41. Moreover, even assuming there to have been a journalistic source deserving of protection, the promise of the journalists to keep the identity of the participants in the street race secret pertained only to the magazine article in Autoweek; the criminal investigation for which the information concerned was required to be handed over was unrelated to the street race. In fact the “duties and responsibilities” weighing on the applicant company were such that the applicant company ought to have warned the participants that the promise of confidentiality covered only their participation in the race, leaving it to them to decide whether or not to run the risk of disclosure of their identities for other purposes.
42. The Government accepted, nonetheless, that the order under Article 96a of the Code of Criminal Procedure could be construed as an “interference” with the applicant company’s rights under Article 10 of the Convention. In their view, however, this interference had been justified in terms of the second paragraph of that Article.
43. The legal basis for the interference in question was Article 96a of the Code of Criminal Procedure. As applicable to journalists, this provision had been clarified in the case-law of the Supreme Court and in a policy rule that had been published. An interested party could lodge a complaint which would be heard in open court. This satisfied the requirements of accessibility and foreseeability and provided adequate procedural safeguards.
44. The aim pursued by the interference was a legitimate one, namely the prevention of disorder or crime. In addition, it served public safety since the crimes under investigation had been committed by individuals who did not shrink from armed violence and were prepared to endanger the public by driving at excessively high speeds; moreover, the cash machines were located in busy public places.

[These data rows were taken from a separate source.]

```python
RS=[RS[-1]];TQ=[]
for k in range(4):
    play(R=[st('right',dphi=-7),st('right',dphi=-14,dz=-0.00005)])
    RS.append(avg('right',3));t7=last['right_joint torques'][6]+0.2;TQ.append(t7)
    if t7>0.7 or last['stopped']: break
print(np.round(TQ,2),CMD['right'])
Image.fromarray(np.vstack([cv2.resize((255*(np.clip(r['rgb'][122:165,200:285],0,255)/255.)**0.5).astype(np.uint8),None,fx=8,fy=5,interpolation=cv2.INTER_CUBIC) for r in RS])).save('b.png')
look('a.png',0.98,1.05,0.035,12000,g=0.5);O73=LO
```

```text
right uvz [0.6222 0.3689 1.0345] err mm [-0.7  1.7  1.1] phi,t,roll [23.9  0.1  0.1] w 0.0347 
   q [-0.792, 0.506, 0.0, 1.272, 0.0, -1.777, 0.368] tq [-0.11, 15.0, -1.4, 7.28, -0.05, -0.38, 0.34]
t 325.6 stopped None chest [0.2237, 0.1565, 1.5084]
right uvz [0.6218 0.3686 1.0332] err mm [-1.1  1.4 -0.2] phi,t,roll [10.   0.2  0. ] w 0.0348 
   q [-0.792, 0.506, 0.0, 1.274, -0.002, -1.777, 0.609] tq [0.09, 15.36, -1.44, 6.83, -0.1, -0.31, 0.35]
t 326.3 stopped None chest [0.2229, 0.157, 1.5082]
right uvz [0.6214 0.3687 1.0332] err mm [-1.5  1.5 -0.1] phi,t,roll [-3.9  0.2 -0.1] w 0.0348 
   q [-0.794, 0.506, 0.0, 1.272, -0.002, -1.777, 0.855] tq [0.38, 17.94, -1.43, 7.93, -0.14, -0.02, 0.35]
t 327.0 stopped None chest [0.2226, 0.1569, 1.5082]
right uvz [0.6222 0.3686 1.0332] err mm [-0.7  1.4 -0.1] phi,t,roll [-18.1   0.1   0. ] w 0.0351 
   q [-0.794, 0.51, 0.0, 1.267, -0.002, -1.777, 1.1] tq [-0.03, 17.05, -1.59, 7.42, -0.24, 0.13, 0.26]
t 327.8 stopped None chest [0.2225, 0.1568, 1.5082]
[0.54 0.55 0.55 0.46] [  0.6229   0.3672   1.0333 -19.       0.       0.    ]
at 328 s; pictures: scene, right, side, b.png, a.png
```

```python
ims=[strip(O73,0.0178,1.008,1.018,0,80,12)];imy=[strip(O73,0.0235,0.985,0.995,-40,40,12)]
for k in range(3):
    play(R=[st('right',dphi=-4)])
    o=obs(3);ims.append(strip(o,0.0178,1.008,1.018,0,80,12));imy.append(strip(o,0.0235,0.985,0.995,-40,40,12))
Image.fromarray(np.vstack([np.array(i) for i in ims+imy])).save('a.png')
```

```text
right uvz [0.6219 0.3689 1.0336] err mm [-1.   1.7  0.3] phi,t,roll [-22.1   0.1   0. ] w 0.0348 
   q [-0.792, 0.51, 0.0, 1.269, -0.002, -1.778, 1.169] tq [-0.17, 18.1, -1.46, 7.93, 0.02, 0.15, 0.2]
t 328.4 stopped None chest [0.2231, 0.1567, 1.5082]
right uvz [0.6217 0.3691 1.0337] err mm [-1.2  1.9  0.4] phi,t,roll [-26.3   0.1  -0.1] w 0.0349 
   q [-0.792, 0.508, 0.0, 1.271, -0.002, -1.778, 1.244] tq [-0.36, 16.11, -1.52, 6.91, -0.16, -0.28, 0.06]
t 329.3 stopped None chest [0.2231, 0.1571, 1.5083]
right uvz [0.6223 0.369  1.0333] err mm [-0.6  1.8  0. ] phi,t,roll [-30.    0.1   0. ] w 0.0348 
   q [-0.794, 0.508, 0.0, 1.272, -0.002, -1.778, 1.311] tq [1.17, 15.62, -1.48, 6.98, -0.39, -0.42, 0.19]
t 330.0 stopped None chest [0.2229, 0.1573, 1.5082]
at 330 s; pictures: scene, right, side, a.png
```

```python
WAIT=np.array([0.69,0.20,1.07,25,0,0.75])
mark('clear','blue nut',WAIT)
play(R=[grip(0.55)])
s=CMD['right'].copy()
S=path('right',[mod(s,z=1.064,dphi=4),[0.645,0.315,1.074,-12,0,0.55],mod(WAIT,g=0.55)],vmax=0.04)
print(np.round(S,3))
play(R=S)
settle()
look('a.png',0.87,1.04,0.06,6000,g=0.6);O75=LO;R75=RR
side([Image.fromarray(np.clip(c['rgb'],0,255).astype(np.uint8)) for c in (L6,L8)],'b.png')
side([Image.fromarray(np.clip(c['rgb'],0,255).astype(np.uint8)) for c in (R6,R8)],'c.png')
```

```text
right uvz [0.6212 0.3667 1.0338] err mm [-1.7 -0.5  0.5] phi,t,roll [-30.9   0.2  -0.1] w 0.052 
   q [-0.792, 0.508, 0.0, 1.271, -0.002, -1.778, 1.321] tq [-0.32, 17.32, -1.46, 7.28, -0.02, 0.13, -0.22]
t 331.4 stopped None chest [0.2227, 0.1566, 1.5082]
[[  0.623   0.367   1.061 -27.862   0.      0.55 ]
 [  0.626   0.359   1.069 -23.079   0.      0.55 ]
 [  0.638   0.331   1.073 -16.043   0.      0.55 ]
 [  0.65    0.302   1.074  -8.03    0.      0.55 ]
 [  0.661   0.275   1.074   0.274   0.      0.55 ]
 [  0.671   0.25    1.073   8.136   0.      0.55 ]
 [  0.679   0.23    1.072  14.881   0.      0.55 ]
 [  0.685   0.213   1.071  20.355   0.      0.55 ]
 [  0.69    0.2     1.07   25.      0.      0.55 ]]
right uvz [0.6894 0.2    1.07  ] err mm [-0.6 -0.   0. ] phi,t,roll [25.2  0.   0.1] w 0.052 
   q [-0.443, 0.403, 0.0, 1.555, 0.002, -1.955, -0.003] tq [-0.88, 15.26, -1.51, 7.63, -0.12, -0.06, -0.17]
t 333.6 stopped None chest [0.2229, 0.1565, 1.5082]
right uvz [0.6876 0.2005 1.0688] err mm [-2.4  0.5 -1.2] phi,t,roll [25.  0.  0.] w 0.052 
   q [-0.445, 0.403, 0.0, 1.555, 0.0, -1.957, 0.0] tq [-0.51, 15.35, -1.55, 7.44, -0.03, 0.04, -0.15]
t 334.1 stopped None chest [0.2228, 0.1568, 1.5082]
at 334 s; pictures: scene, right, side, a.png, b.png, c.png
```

45. Although in Goodwin (cited above) the Court had recognised the importance of protecting journalists’ sources, it remained necessary to balance the interests involved; the right of journalists to decline to give evidence could be overridden by an even more compelling public interest.
46. The public prosecutor had had no alternative means of connecting the Audi car to the suspects A. and M., who had been observed at the scene of the ram raids. In fact, their participation in the street race had only become known from telephone conversations intercepted after the race had taken place; the police attending the street race had had no means of knowing beforehand that two of the ram-raid suspects intended to take part.
47. As regards the nature of the coercive measures applied, the Government contrasted the present case with the cases of Ernst and Others v. Belgium (no. 33400/96, 15 July 2003) and Roemen and Schmit v. Luxembourg (no. 51772/99, ECHR 2003-IV), in which the applicants’ offices had been searched, and with Voskuil v. the Netherlands (no. 64752/01, 22 November 2007), in which the applicant had been kept detained for seventeen days.
48. At all events, the needs of the criminal investigation into the ram raids and attendant crimes clearly outweighed the applicant company’s journalistic interests; the public prosecutor and the investigating judge had attempted to make this clear to the applicant company. It could not be considered necessary for journalists to be given all the information available in order to make for themselves an assessment properly reserved to the competent authority.
2. The Court’s assessment
(a) Whether there has been an “interference” with a right guaranteed by Article 10
49. In the Court’s view, the illegal street race in this case cannot be compared to a public demonstration. A demonstration, by its nature, is intended to disseminate information and ideas; the street race was plainly meant to take place out of sight of the public. The Government’s reference to the Commission’s decision in the British Broadcasting Corporation case is therefore inapposite.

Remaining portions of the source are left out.